The power-distance index (PDI) measures how much a culture accepts unequal distribution of power and expects subordinates to defer to authority without challenge. Korean Air had a high-PDI cockpit culture where co-pilots could not directly challenge a captain's errors. After the airline adopted communication protocols that flattened the hierarchy, the crash rate dropped to the industry standard.

500

In Chapter 9, Gladwell uses KIPP Academy to argue that the achievement gap between wealthy and low-income students has one primary cause. What is it, and why does this challenge the common assumption about what drives the gap?

Unequal access to summer learning time — not school quality and not student ability. KIPP extends the school year and day, and the gap closes. This challenges the assumption that low-income students underperform because of worse schools or lower ability.

500

Gladwell's Chapter 8 argument connecting rice farming to math achievement is his most logically vulnerable. What is the specific criticism, and what does it mean?

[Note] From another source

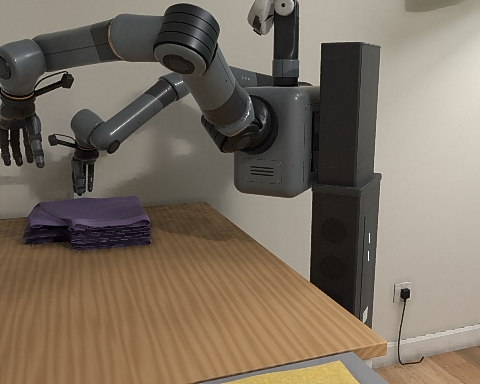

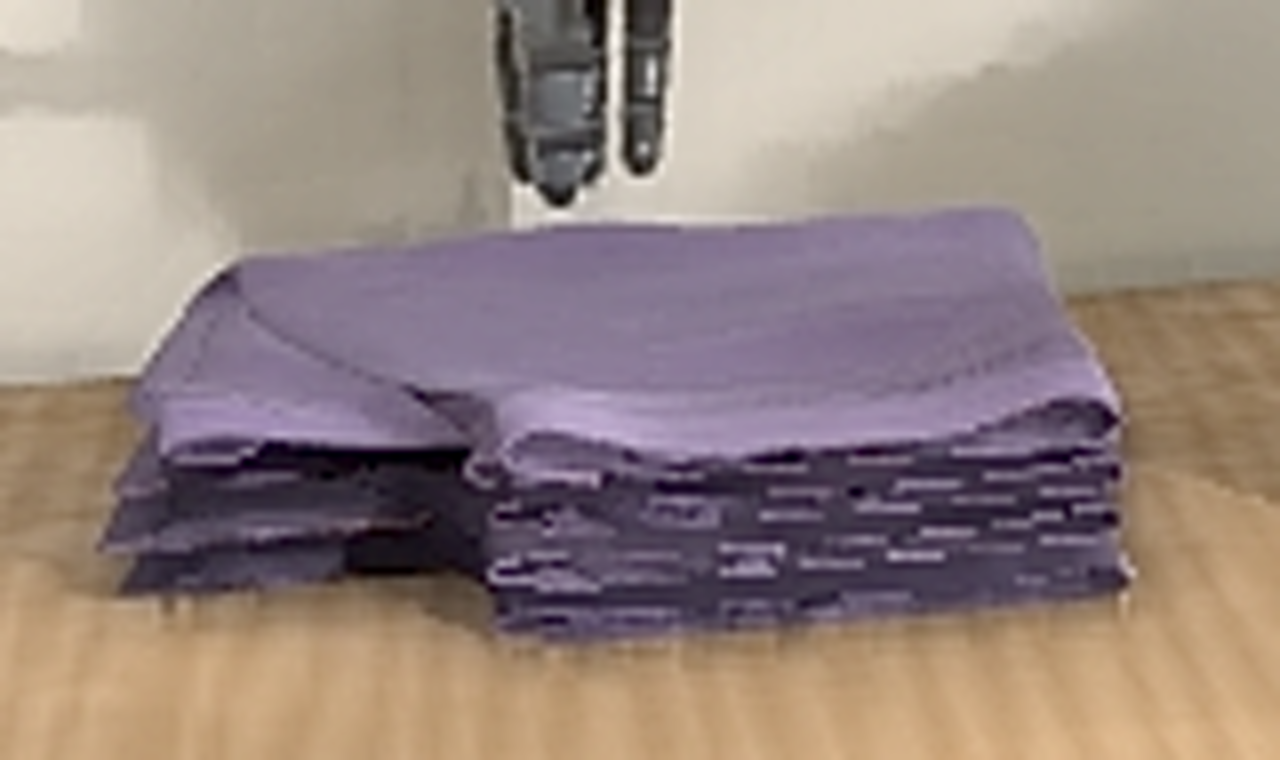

Correlation does not equal causation. Gladwell shows that rice-farming cultures and high math achievement co-occur, but he cannot prove that one directly causes the other. Two things happening together does not mean one is responsible for the other.

500

Katniss is emotionally detached and flat throughout most of the novel. What does Collins argue through this — and why is it important that it is NOT framed as a personal flaw?

Collins argues that poverty and systemic oppression force individuals to suppress emotional connection as a basic survival requirement. By presenting it as a survival strategy rather than a flaw, Collins makes the argument that the Capitol's system produces psychological damage in the people it controls — the damage is the system's fault, not Katniss's.

500

After Rue dies, Katniss covers her body with flowers. Why is this moment politically significant in Collins's argument — not just emotionally significant?

Katniss refuses to let the Capitol reduce Rue to a body count. It is a small, deliberate act of human dignity that resists the Capitol's dehumanization of tributes. Collins argues that resistance to an oppressive system can begin through exactly this kind of act — you don't need a weapon to defy a system that depends on dehumanization.

500

What is the difference between convergent and divergent thinking, and why does this distinction matter for Gladwell's argument about IQ and success?

Convergent thinking seeks a single correct answer and is what traditional IQ tests measure. Divergent thinking generates many possible solutions and is associated with creativity. The distinction matters because Gladwell argues that IQ — which measures convergent thinking — stops predicting success past the intelligence threshold. Divergent thinking and practical intelligence are what differentiate highly successful people beyond that point.